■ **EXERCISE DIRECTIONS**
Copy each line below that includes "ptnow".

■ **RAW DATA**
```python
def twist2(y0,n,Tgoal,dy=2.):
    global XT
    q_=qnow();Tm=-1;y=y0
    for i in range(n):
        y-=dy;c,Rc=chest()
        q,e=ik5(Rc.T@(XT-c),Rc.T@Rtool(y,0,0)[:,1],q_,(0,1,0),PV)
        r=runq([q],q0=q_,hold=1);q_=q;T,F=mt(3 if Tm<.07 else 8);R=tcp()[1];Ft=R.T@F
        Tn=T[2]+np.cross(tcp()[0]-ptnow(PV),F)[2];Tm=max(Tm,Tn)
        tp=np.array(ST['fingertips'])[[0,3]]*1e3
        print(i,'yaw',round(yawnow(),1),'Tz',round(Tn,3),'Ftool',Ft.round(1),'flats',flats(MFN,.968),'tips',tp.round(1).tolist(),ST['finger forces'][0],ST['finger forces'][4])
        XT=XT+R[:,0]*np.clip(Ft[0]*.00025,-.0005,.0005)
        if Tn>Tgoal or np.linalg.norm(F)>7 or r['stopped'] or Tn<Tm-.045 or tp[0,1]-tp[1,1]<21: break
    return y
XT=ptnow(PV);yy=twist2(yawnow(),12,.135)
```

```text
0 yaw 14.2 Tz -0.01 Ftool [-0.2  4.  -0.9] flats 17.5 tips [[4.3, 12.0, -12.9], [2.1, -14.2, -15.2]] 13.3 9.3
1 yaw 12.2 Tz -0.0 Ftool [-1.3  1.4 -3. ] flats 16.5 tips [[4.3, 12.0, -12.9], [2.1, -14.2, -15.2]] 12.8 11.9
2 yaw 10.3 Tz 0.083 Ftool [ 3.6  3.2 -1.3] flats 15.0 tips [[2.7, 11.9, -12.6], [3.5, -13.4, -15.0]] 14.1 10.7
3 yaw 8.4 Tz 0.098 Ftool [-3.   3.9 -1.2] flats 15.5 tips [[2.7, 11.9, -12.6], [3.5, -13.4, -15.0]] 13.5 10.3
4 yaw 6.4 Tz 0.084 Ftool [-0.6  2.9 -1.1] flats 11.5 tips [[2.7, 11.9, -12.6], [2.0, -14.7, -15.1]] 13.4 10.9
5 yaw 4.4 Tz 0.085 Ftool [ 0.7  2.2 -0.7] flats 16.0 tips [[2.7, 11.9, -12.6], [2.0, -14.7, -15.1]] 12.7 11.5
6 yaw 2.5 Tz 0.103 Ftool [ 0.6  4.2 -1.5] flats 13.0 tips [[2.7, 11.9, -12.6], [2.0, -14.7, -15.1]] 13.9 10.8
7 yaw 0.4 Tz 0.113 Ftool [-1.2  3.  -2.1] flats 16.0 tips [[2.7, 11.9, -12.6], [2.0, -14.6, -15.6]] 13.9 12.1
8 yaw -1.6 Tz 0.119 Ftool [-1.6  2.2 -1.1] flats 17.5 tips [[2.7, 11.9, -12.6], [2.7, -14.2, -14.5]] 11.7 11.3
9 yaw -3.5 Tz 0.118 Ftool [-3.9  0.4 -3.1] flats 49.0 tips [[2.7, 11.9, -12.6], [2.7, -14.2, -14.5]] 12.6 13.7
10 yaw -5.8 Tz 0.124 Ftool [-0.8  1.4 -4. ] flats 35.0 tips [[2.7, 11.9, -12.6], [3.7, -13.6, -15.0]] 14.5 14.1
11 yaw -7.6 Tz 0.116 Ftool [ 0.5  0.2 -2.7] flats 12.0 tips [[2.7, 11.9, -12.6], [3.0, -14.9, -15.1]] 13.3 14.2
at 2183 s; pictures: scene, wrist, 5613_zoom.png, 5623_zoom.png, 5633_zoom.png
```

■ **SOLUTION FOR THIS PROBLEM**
        Tn=T[2]+np.cross(tcp()[0]-ptnow(PV),F)[2];Tm=max(Tm,Tn)
XT=ptnow(PV);yy=twist2(yawnow(),12,.135)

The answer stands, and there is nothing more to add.